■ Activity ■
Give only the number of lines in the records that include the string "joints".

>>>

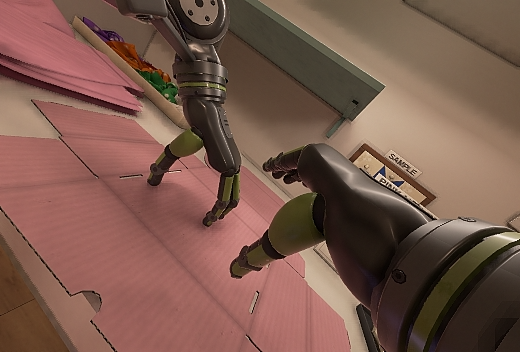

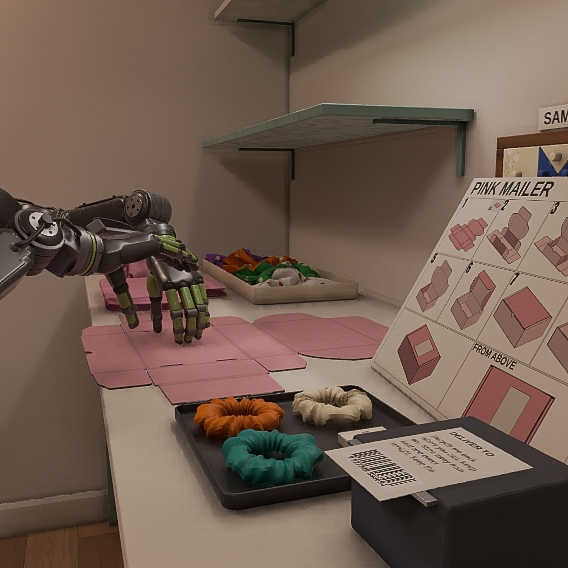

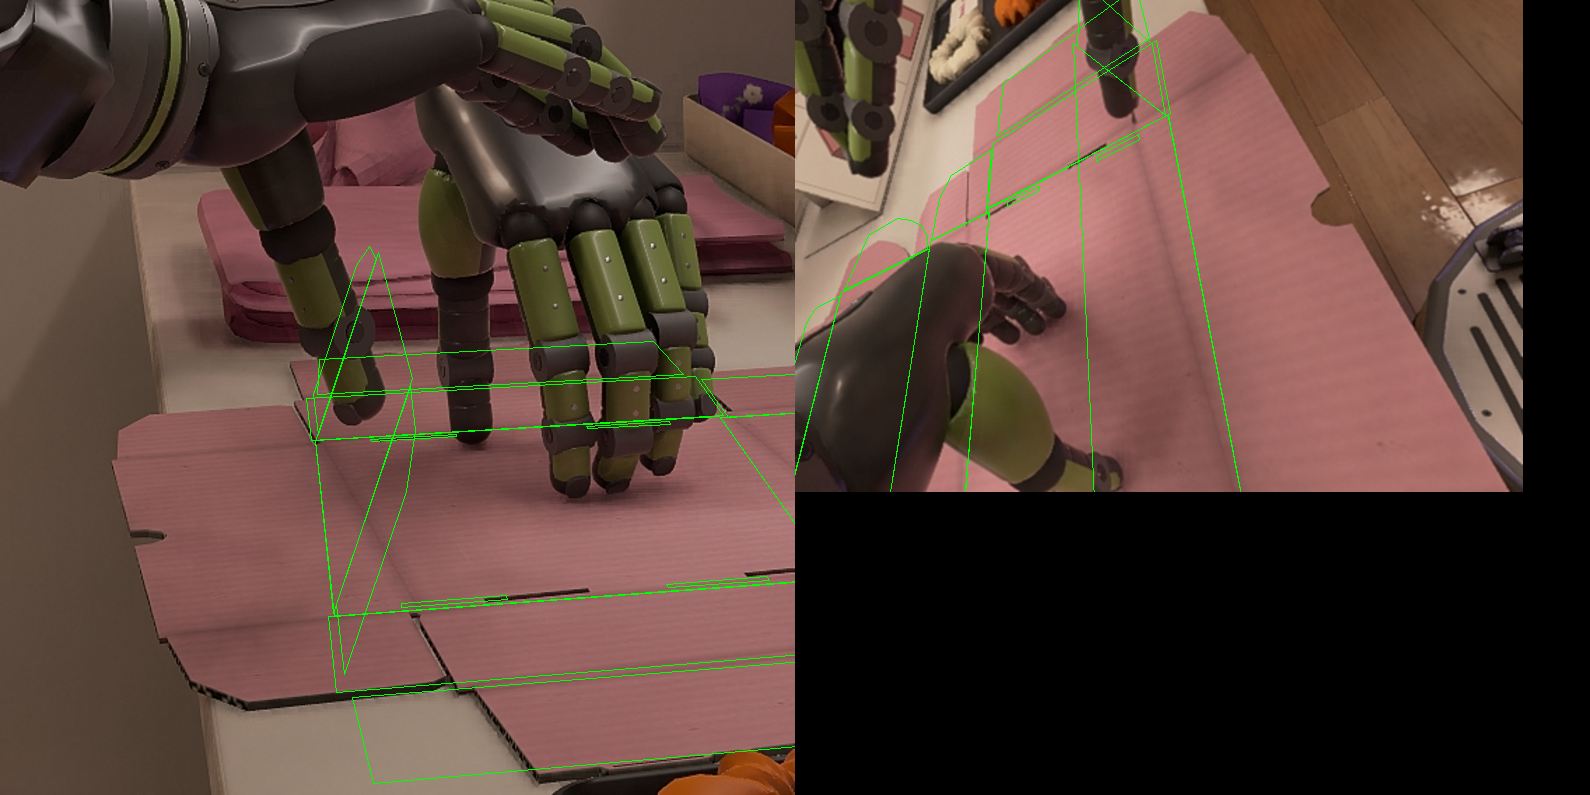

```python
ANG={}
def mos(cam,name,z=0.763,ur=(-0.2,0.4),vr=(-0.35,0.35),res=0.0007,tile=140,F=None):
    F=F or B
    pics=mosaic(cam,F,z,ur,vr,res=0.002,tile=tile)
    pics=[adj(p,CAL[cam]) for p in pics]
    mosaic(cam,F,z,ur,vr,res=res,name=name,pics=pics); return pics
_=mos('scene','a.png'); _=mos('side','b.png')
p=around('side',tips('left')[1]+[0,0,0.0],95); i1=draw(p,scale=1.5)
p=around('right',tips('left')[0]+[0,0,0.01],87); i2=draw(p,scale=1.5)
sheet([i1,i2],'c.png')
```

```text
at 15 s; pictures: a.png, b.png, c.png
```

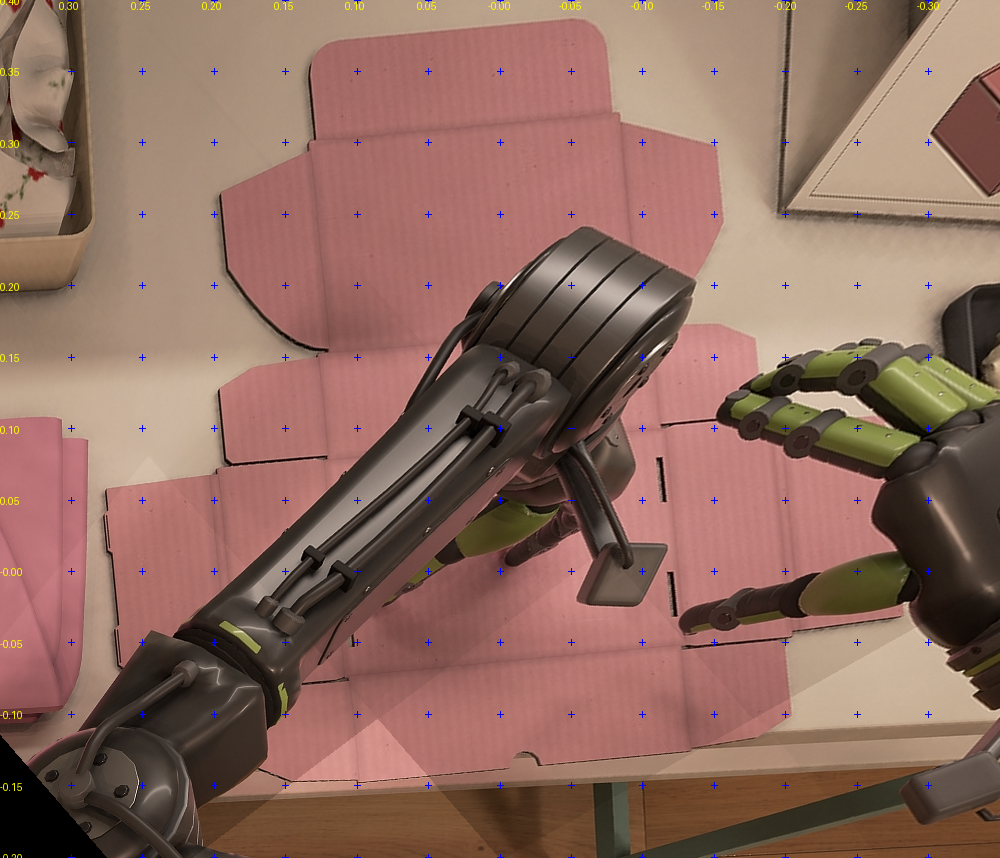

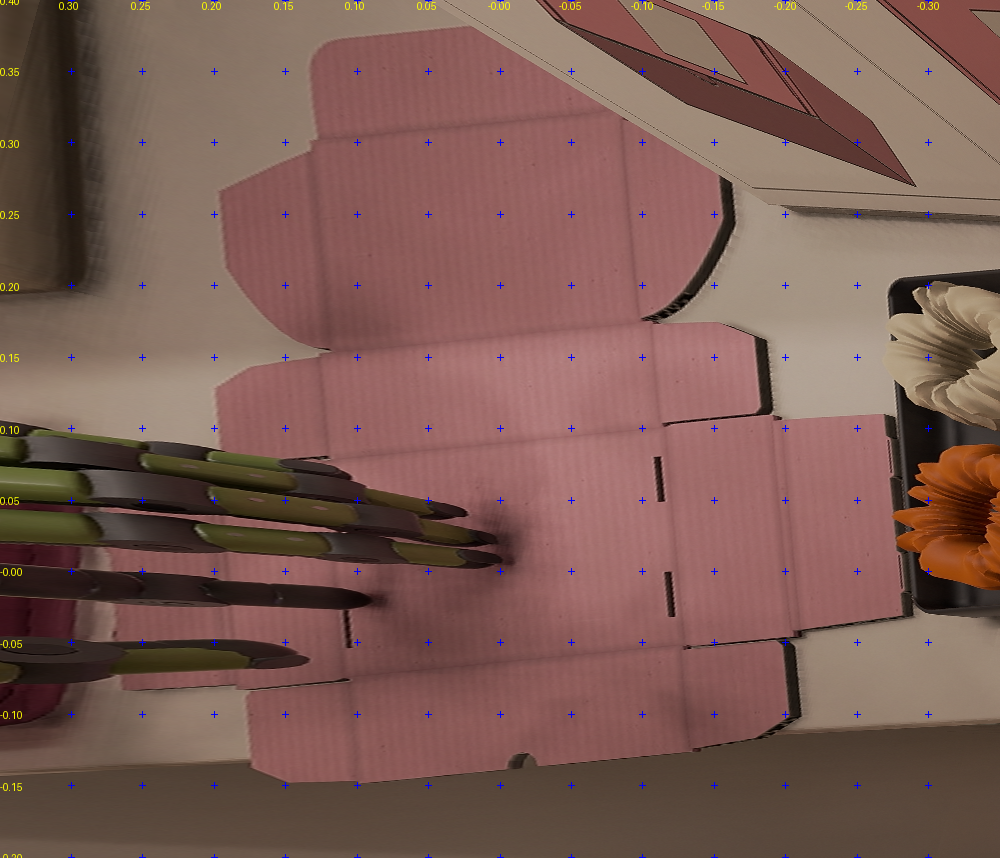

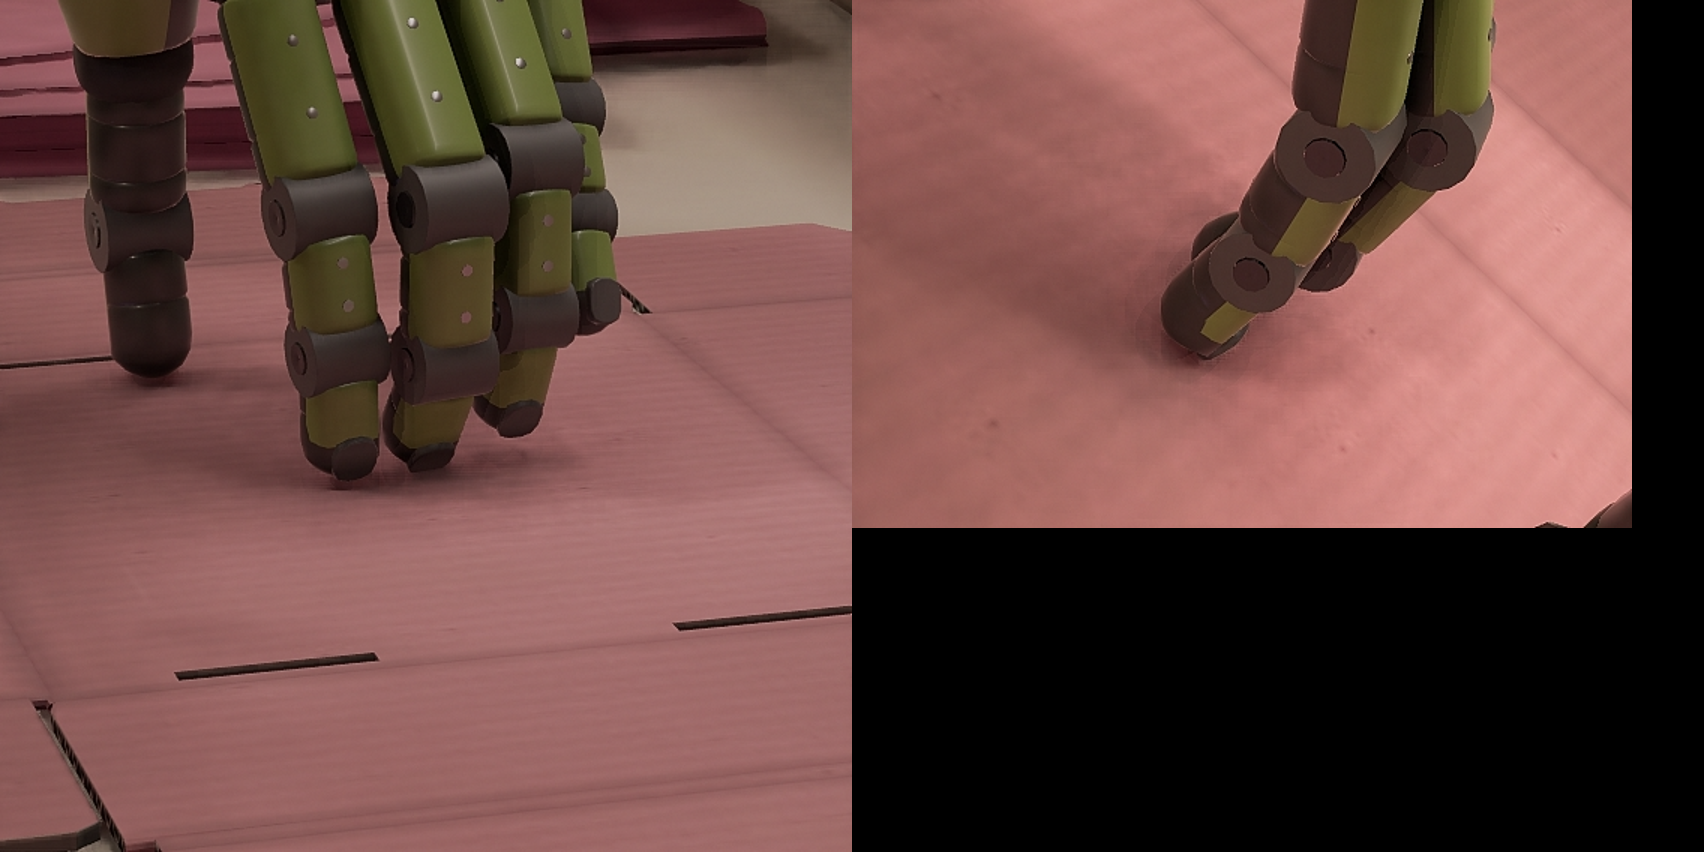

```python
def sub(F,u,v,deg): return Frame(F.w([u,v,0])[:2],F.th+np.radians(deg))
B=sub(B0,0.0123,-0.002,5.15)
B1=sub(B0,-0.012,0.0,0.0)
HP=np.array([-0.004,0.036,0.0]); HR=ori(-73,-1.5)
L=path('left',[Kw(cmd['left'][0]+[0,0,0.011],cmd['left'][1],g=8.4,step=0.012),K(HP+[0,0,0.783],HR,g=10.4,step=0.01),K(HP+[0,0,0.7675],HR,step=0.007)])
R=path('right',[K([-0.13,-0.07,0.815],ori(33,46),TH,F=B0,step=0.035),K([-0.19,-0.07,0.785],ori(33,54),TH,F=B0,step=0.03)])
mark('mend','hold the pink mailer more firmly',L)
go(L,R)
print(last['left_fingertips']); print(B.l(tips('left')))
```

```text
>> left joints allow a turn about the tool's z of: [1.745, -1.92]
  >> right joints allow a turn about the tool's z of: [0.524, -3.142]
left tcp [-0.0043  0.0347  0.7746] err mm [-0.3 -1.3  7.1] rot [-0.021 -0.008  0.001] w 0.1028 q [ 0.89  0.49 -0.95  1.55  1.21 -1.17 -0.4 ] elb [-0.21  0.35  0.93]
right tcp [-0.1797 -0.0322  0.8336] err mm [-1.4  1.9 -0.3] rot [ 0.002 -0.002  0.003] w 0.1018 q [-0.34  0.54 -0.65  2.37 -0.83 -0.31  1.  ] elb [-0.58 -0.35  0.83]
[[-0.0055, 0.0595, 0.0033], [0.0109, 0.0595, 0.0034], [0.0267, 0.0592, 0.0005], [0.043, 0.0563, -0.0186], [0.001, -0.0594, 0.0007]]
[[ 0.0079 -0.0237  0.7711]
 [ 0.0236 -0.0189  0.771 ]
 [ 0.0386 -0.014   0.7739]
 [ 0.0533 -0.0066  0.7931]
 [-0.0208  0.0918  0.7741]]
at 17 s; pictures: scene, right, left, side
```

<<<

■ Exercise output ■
2